Итак, образ Христов уже для отцов Трулльского собора заключал в себе исповедание веры в историческое Воплощение, чего никак нельзя подобающе выразить в символической фигуре Ягненка и потому требуется образ Иисусов в «Его человеческом облике».

Прежде чем Лев III издал свои официальные указы против образов, Герман I (715–730), патриарх Константинопольский, прибегал к тому же самому христологическому аргументу против зарождающегося при дворе императора иконоборчества:

Всегда имея в памяти жизнь Господа нашего Иисуса Христа во плоти, Его страдания, спасительную смерть и Искупление мира, явившееся следствием всего этого, мы приняли традицию изображать Господа в Его человеческом облике, то есть в Его видимой теофании, понимая, что таким образом мы превозносим уничижение Бога Слова 55.

«Так, Герман становился первым свидетелем Православия против иконоборчества в Византии. После ухода Германа в отставку, под давлением со стороны имперского двора, в защиту образов прозвучал лишь одинокий и географически удаленный голос Иоанна Дамаскина.
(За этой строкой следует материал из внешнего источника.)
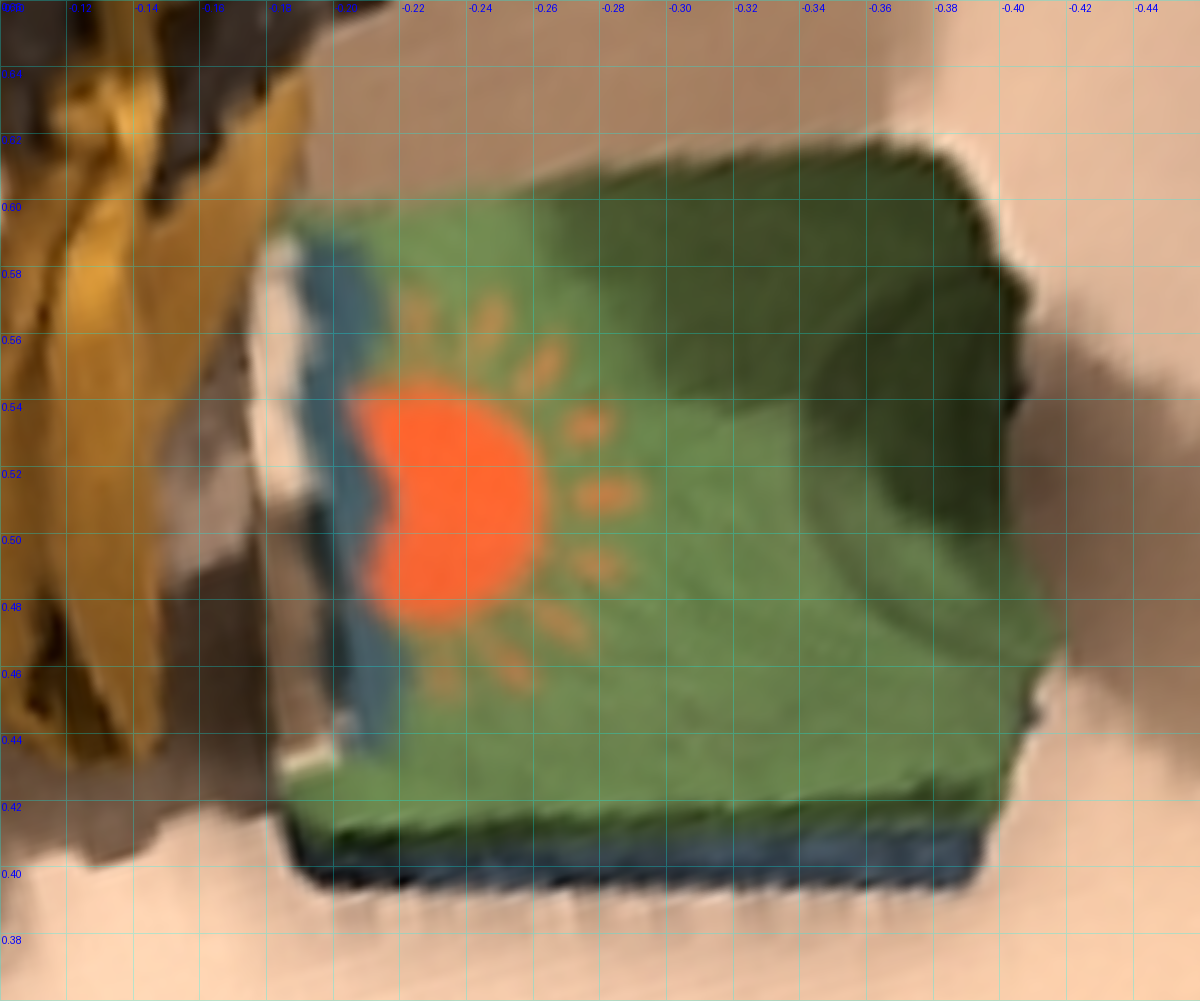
Он жил и писал свои труды в относительной безопасности, гарантированной христианским гетто на Среднем Востоке арабскими завоевателями. Этот смиренный инок из монастыря Св. Саввы в Палестине немало преуспел в защите образов и в объединении православного мнения в византийском мире. Первый из его трактатов начинался с подтверждения христологического аргумента: «Я представляю Бога, Невидимого не как видимого, но в той мере, в какой Он стал видимым для нас через причастие плоти и крови» 56. Главный упор Иоанн делает на перемене, которая произошла в отношениях между Богом и видимым миром, когда Он стал Человеком. По Своей собственной воле Бог стал видим, приемля материальное существование и наделяя материю новым назначением и новым достоинством.

В прежние времена Бог, не имеющий тела или вида, никоим образом не мог быть изображен. Но сегодня, после того как Бог явился во плоти и жил с человеками, я могу изобразить то, что видимо в Боге [to horaton tou theou]. Я не поклоняюсь веществу, но поклоняюсь Творцу в веществе, Который соделался плотью ради меня, усвоив Себе жизнь во плоти и через вещество совершив мое спасение 57.